Negli ultimi decenni, quasi tutti i genitori nei Balcani occidentali hanno avuto difficoltà nel garantire un’educazione di qualità ai propri figli. Nonostante i governi nazionali abbiano retoricamente promesso riforme e investimenti nell’istruzione, lo scoppio della pandemia a marzo ha mostrato come nessuno fosse pronto ad attuare pagine e pagine di strategie e piani d’azione sostenuti da donatori internazionali.
La pandemia ha messo a nudo le forti disparità esistenti. Raffigurare i tassi di contagio e i rischi di infezione come “i grandi livellatori” ha distorto l’immagine della realtà sul campo: nei Balcani occidentali il Covid-19 ha esasperato alcuni gravi divari strutturali, favorendo l’arretramento democratico e peggiorando le condizioni di vita di coloro che erano già colpiti da povertà e dalle conseguenze dei recenti conflitti. Nonostante da settembre si sia garantita molta attenzione alla questione dell’istruzione, le disparità emerse in marzo hanno continuato ad aggravare il divario tra città e aree rurali, lo sfruttamento del lavoro degli insegnanti e del personale scolastico e il sottosviluppo delle aree periferiche.
"Di punto in bianco, nel giro di 24 ore, ho dovuto reinventarmi insegnante digitale di 20 bambini di prima elementare", ha raccontato un’insegnante albanese. "Ho dovuto consegnare il materiale porta a porta agli studenti che non avevano connessione Internet o computer”, ha aggiunto una collega serba.
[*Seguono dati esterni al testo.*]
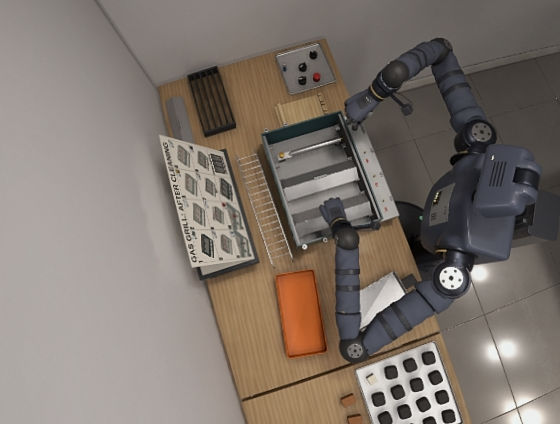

Le vulnerabilità dei sistemi scolastici dei Balcani occidentali erano già note a molti. Diversi report internazionali, tra i quali PISA 2018, avevano aumentato la consapevolezza in merito e incentivato i governi locali ad agire. Gli scarsi risultati sono collegati alla diminuzione della spesa pubblica, alle interferenze politiche e al poco interesse nell’investire sulle carriere degli insegnanti. Un evidente sintomo della paralisi del sistema scolastico è il numero crescente di studenti che partono per proseguire i propri studi all’estero, mentre i problemi principali si ripercuotono su chi decide di restare.
Il caso del Kosovo
Durante il dialogo Serbia-Kosovo facilitato dall’Unione europea, Bruxelles ha esortato Pristina e Belgrado a rafforzare la cooperazione nel campo dell’istruzione pre-universitaria nelle aree di entrambi i paesi dove vivono rilevanti minoranze. Al di là di qualche proposta avanzata dal Partito per la Libertà e la Giustizia a Belgrado, il concetto di istruzione come mezzo per la riconciliazione è stato però largamente snobbato. La pandemia ha mostrato come le raccomandazioni dell’UE volte al miglioramento della qualità dell’istruzione e al garantire l’inclusione dei gruppi a rischio non abbiano avuto alcun seguito.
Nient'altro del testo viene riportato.